Когда для обозрения таинственной одежды был призван и Смельский, он просто опешил.

Это была по всем приметам та одежда, которая была надета на крестьянине, ехавшем в одном вагоне с Краевым.

– Ее надо предъявить обвиняемому, – быстро сказал он и передал во всех подробностях свое первое свидание с Краевым.

Граф покачал головой.

Уж очень все это странно и, что ни день, делается все необъяснимее.

Одежда была в тот же день отправлена к следователю, и на другой день утром Смельский поехал узнать о результатах предъявления.

Зайдя к камеру следователя, он получил сообщение, что обвиняемый узнал одежду и признал ее той самой, которая была на ехавшем с ним мужике.

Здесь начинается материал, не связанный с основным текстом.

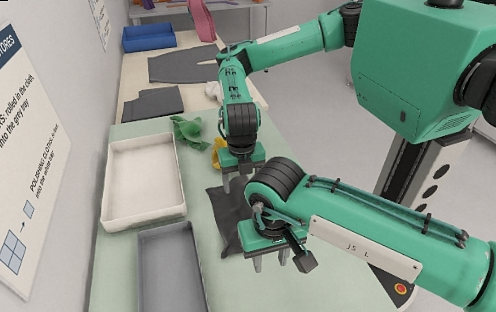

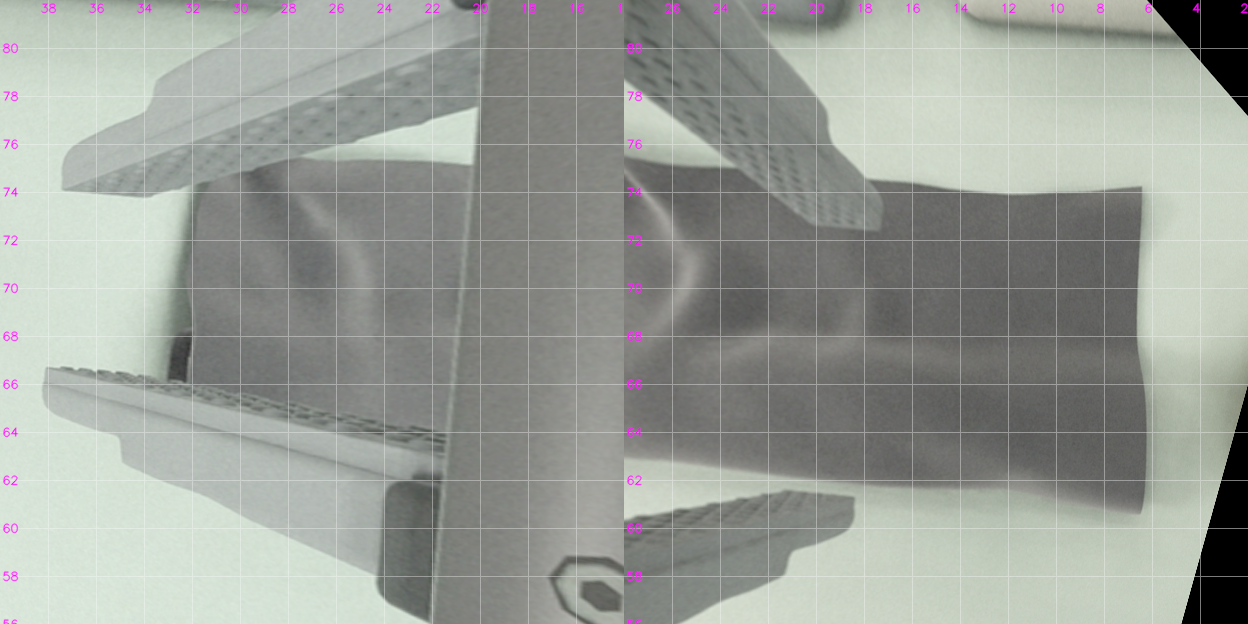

– Это большой шаг, – добавил следователь, – теперь только остается получить от обвиняемого признание насчет того обстоятельства, кто этот парень, как его зовут, потому что верить в то, что он просто ехал с ним в вагоне, – глупо, сам факт говорит за то, что это один из сообщников ограбления, быть может, даже самый активный, который прибегнул к переодеванию и даже гримировке, ведь в вещах найден и парик…

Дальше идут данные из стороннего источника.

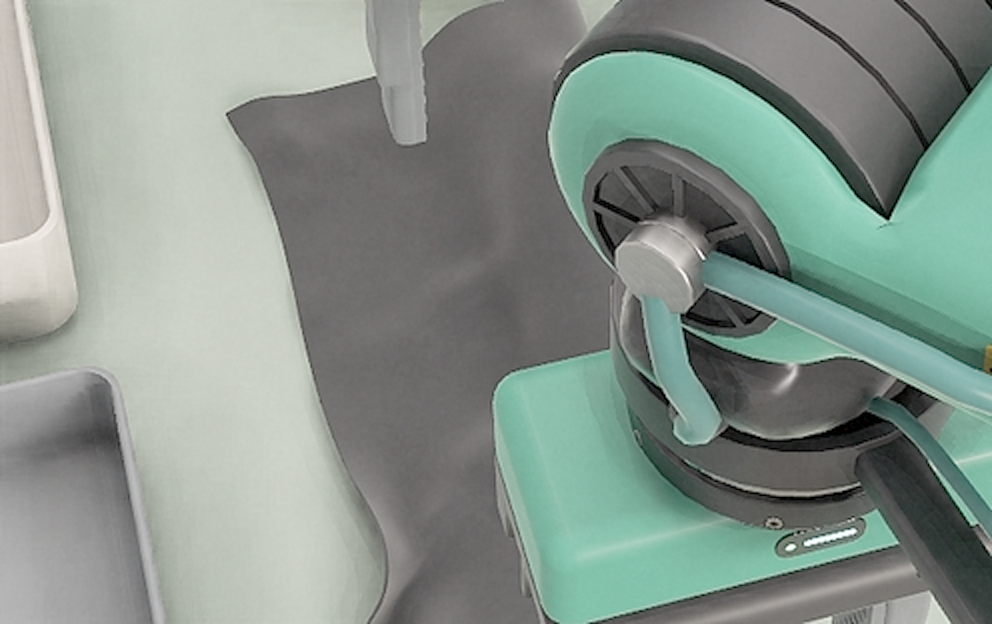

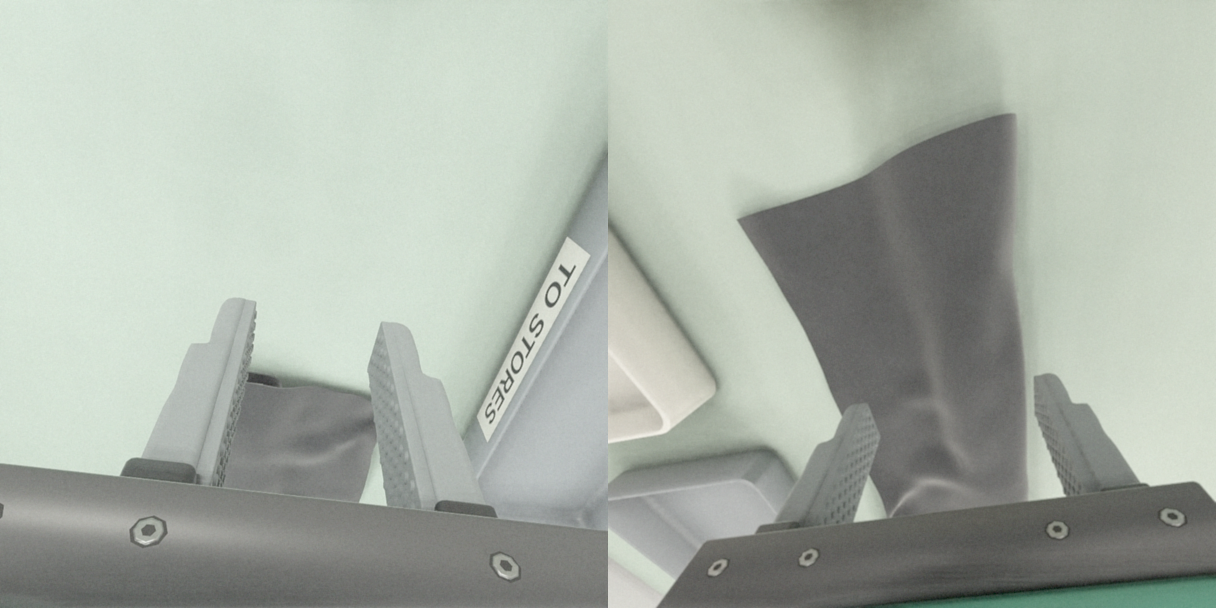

Из этого переодевания видно, что субъект принадлежит к классу интеллигентов, так же как и арестованный, и из этого в свою очередь вытекает обстоятельство, подтверждающее показание потерпевшего Шилова, что на него напал не один только Краев, но несколько человек.

Вывод был отчасти логичен, и Смельский невольно согласился с ним, хотя другое сомнение пришло ему на ум.

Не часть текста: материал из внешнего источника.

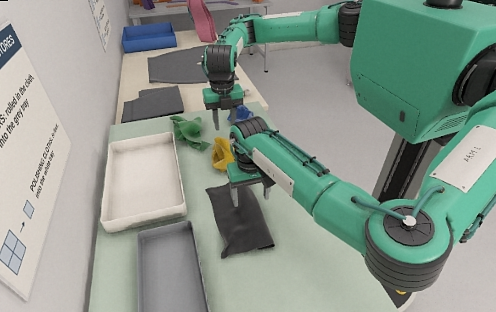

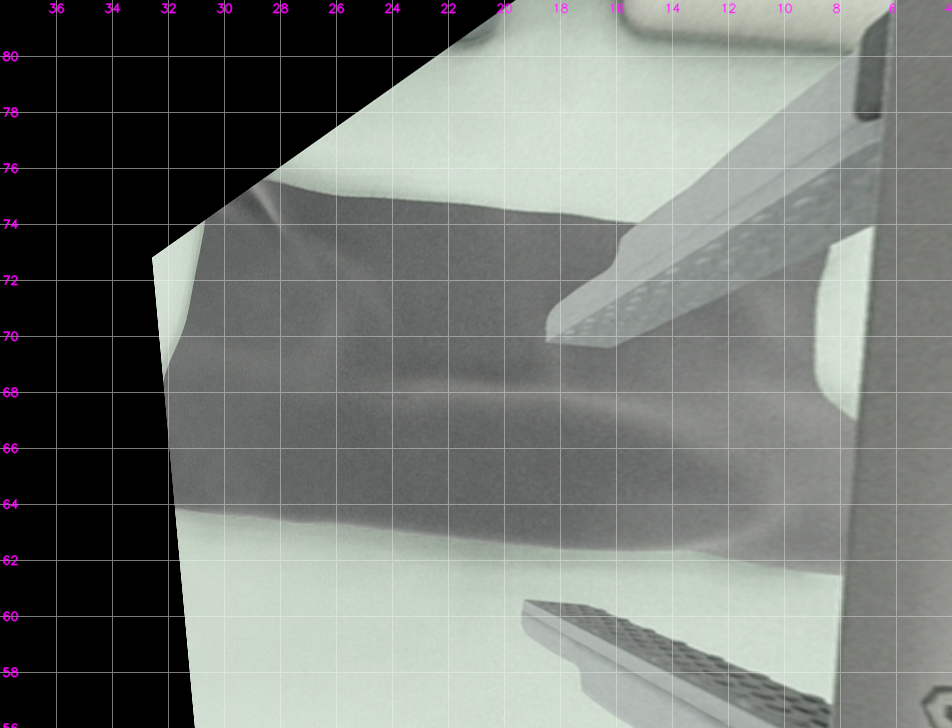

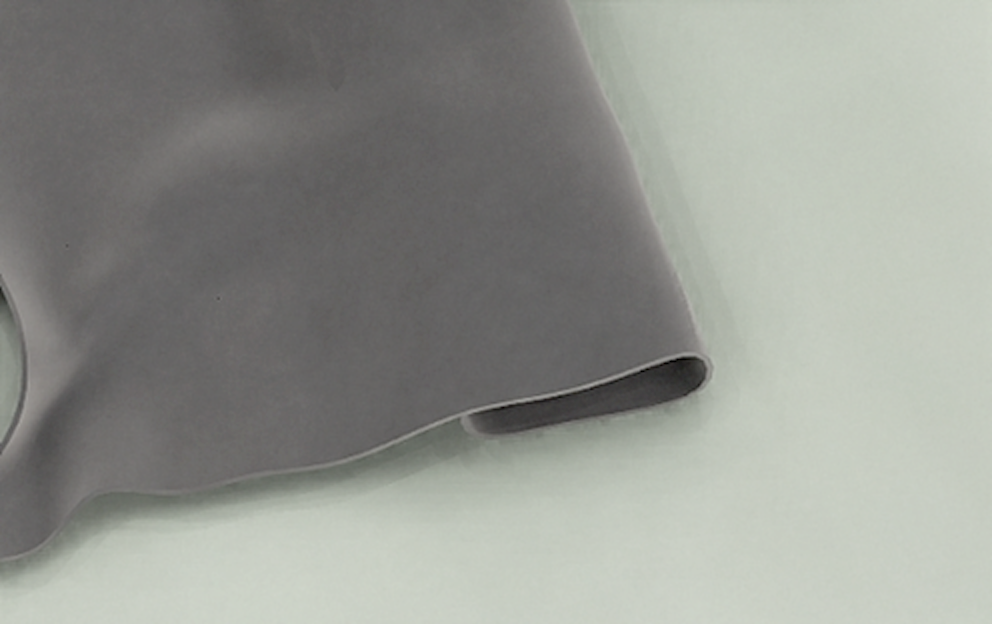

Зачем было Краеву, если он решился во всем запираться, описывать наружность парня и зачем признавать так просто и бестрепетно одежду?

Сообщив это свое соображение следователю, он, однако, не поколебал его первоначального образа мыслей.

В том виде, в каком дело предстало теперь, вследствие этой случайной находки, понимать его было гораздо проще. Да и в самом деле – зачем нарочно искать осложнений, когда существуют факты, сами за себя говорящие. Зайдя к Краеву, Смельский застал его очень взволнованным.

Заключенный ходил из угла в угол быстрыми и неровными шагами.

Увидев защитника, он так и кинулся к нему:

– Я узнал, Андрей Иванович! Да, да, это его одежда, в этой самой одежде парень сидел сзади меня в вагоне, но какое отношение имеет он к этому делу? Говорят, эту одежду вырыли где-то в сламотовском парке?

Смельский рассказал все известные ему обстоятельства, при которых Сламота извлек одежду.

Краев пришел еще в большее волнение:

– Этот парень шел за мной всю дорогу, но только он был сильно пьян и шатался из стороны в сторону.

Краев говорил это взволнованным голосом, глаза его блестели, казалось, он схватился за это новое обстоятельство как утопающий за соломинку, но это была именно соломинка, не оказывающая никакой пользы.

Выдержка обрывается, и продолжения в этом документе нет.